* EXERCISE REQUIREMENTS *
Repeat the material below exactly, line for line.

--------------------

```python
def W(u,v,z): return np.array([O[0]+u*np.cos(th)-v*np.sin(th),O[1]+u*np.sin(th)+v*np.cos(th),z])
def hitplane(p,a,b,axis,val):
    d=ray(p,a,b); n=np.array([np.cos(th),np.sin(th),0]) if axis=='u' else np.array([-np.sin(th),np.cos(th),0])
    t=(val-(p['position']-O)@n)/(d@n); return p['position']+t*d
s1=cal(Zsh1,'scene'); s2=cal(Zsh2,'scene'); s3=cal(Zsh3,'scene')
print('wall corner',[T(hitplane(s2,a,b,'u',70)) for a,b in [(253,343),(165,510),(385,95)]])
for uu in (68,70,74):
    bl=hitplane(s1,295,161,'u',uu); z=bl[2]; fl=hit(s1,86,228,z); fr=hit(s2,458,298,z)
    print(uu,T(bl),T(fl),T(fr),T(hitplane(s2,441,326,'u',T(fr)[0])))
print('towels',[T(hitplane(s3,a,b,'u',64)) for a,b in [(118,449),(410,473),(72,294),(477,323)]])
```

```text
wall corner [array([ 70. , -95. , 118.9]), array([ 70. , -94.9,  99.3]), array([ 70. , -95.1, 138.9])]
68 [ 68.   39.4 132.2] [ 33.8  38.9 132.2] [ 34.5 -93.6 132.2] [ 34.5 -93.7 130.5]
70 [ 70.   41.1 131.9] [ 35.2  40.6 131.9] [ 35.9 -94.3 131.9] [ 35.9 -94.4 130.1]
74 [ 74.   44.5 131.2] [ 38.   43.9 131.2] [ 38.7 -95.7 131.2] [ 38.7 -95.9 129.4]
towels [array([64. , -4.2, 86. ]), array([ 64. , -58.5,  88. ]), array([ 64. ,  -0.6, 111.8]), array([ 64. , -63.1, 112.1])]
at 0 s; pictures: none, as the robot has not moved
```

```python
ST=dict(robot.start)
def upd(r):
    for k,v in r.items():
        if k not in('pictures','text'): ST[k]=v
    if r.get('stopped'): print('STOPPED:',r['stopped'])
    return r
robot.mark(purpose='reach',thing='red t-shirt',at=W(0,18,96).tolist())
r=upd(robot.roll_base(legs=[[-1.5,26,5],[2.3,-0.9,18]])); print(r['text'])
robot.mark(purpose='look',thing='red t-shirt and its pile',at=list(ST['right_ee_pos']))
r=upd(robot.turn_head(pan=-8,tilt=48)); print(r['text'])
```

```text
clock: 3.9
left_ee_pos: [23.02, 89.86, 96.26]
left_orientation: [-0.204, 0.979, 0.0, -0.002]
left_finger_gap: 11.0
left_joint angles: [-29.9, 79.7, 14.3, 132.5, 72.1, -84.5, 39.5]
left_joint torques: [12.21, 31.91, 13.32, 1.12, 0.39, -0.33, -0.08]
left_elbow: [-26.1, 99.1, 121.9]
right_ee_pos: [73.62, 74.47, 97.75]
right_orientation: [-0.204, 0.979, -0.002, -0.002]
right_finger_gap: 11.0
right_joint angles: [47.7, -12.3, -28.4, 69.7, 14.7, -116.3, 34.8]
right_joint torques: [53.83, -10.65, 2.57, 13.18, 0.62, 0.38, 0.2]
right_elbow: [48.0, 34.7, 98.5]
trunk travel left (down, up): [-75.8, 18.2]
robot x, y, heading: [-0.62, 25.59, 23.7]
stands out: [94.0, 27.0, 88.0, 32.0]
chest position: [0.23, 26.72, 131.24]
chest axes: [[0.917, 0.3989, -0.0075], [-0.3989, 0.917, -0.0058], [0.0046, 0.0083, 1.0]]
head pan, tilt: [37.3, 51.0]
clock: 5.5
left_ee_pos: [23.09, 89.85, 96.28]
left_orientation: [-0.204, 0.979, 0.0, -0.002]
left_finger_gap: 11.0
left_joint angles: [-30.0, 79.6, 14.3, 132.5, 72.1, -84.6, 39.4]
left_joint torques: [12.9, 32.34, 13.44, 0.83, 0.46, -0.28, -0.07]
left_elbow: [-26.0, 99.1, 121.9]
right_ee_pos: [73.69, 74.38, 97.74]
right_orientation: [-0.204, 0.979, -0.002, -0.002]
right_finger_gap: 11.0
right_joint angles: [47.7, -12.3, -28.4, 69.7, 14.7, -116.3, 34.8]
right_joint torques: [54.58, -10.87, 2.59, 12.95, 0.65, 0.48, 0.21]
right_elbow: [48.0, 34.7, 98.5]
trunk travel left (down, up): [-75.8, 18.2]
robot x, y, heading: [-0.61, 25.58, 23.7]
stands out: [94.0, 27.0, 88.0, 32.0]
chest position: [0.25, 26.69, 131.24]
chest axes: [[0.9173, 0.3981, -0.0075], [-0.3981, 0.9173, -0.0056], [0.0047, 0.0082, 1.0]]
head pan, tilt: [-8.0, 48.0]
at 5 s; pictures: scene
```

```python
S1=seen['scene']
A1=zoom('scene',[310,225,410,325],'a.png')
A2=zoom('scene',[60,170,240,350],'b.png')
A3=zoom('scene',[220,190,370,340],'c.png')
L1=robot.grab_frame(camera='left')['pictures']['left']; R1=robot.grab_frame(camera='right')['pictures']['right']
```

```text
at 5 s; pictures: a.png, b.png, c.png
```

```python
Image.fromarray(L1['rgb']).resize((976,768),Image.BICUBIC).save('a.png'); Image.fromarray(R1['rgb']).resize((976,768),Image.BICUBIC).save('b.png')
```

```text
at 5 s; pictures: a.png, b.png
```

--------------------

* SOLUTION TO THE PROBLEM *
```python
def W(u,v,z): return np.array([O[0]+u*np.cos(th)-v*np.sin(th),O[1]+u*np.sin(th)+v*np.cos(th),z])
def hitplane(p,a,b,axis,val):
    d=ray(p,a,b); n=np.array([np.cos(th),np.sin(th),0]) if axis=='u' else np.array([-np.sin(th),np.cos(th),0])
    t=(val-(p['position']-O)@n)/(d@n); return p['position']+t*d
s1=cal(Zsh1,'scene'); s2=cal(Zsh2,'scene'); s3=cal(Zsh3,'scene')
print('wall corner',[T(hitplane(s2,a,b,'u',70)) for a,b in [(253,343),(165,510),(385,95)]])
for uu in (68,70,74):
    bl=hitplane(s1,295,161,'u',uu); z=bl[2]; fl=hit(s1,86,228,z); fr=hit(s2,458,298,z)
    print(uu,T(bl),T(fl),T(fr),T(hitplane(s2,441,326,'u',T(fr)[0])))
print('towels',[T(hitplane(s3,a,b,'u',64)) for a,b in [(118,449),(410,473),(72,294),(477,323)]])
```

```text
wall corner [array([ 70. , -95. , 118.9]), array([ 70. , -94.9,  99.3]), array([ 70. , -95.1, 138.9])]
68 [ 68.   39.4 132.2] [ 33.8  38.9 132.2] [ 34.5 -93.6 132.2] [ 34.5 -93.7 130.5]
70 [ 70.   41.1 131.9] [ 35.2  40.6 131.9] [ 35.9 -94.3 131.9] [ 35.9 -94.4 130.1]
74 [ 74.   44.5 131.2] [ 38.   43.9 131.2] [ 38.7 -95.7 131.2] [ 38.7 -95.9 129.4]
towels [array([64. , -4.2, 86. ]), array([ 64. , -58.5,  88. ]), array([ 64. ,  -0.6, 111.8]), array([ 64. , -63.1, 112.1])]
at 0 s; pictures: none, as the robot has not moved
```

```python
ST=dict(robot.start)
def upd(r):
    for k,v in r.items():
        if k not in('pictures','text'): ST[k]=v
    if r.get('stopped'): print('STOPPED:',r['stopped'])
    return r
robot.mark(purpose='reach',thing='red t-shirt',at=W(0,18,96).tolist())
r=upd(robot.roll_base(legs=[[-1.5,26,5],[2.3,-0.9,18]])); print(r['text'])
robot.mark(purpose='look',thing='red t-shirt and its pile',at=list(ST['right_ee_pos']))
r=upd(robot.turn_head(pan=-8,tilt=48)); print(r['text'])
```

```text
clock: 3.9
left_ee_pos: [23.02, 89.86, 96.26]
left_orientation: [-0.204, 0.979, 0.0, -0.002]
left_finger_gap: 11.0
left_joint angles: [-29.9, 79.7, 14.3, 132.5, 72.1, -84.5, 39.5]
left_joint torques: [12.21, 31.91, 13.32, 1.12, 0.39, -0.33, -0.08]
left_elbow: [-26.1, 99.1, 121.9]
right_ee_pos: [73.62, 74.47, 97.75]
right_orientation: [-0.204, 0.979, -0.002, -0.002]
right_finger_gap: 11.0
right_joint angles: [47.7, -12.3, -28.4, 69.7, 14.7, -116.3, 34.8]
right_joint torques: [53.83, -10.65, 2.57, 13.18, 0.62, 0.38, 0.2]
right_elbow: [48.0, 34.7, 98.5]
trunk travel left (down, up): [-75.8, 18.2]
robot x, y, heading: [-0.62, 25.59, 23.7]
stands out: [94.0, 27.0, 88.0, 32.0]
chest position: [0.23, 26.72, 131.24]
chest axes: [[0.917, 0.3989, -0.0075], [-0.3989, 0.917, -0.0058], [0.0046, 0.0083, 1.0]]
head pan, tilt: [37.3, 51.0]
clock: 5.5
left_ee_pos: [23.09, 89.85, 96.28]
left_orientation: [-0.204, 0.979, 0.0, -0.002]
left_finger_gap: 11.0
left_joint angles: [-30.0, 79.6, 14.3, 132.5, 72.1, -84.6, 39.4]
left_joint torques: [12.9, 32.34, 13.44, 0.83, 0.46, -0.28, -0.07]
left_elbow: [-26.0, 99.1, 121.9]
right_ee_pos: [73.69, 74.38, 97.74]
right_orientation: [-0.204, 0.979, -0.002, -0.002]
right_finger_gap: 11.0
right_joint angles: [47.7, -12.3, -28.4, 69.7, 14.7, -116.3, 34.8]
right_joint torques: [54.58, -10.87, 2.59, 12.95, 0.65, 0.48, 0.21]
right_elbow: [48.0, 34.7, 98.5]
trunk travel left (down, up): [-75.8, 18.2]
robot x, y, heading: [-0.61, 25.58, 23.7]
stands out: [94.0, 27.0, 88.0, 32.0]
chest position: [0.25, 26.69, 131.24]
chest axes: [[0.9173, 0.3981, -0.0075], [-0.3981, 0.9173, -0.0056], [0.0047, 0.0082, 1.0]]
head pan, tilt: [-8.0, 48.0]
at 5 s; pictures: scene
```

```python
S1=seen['scene']
A1=zoom('scene',[310,225,410,325],'a.png')
A2=zoom('scene',[60,170,240,350],'b.png')
A3=zoom('scene',[220,190,370,340],'c.png')
L1=robot.grab_frame(camera='left')['pictures']['left']; R1=robot.grab_frame(camera='right')['pictures']['right']
```

```text
at 5 s; pictures: a.png, b.png, c.png
```

```python
Image.fromarray(L1['rgb']).resize((976,768),Image.BICUBIC).save('a.png'); Image.fromarray(R1['rgb']).resize((976,768),Image.BICUBIC).save('b.png')
```

```text
at 5 s; pictures: a.png, b.png
```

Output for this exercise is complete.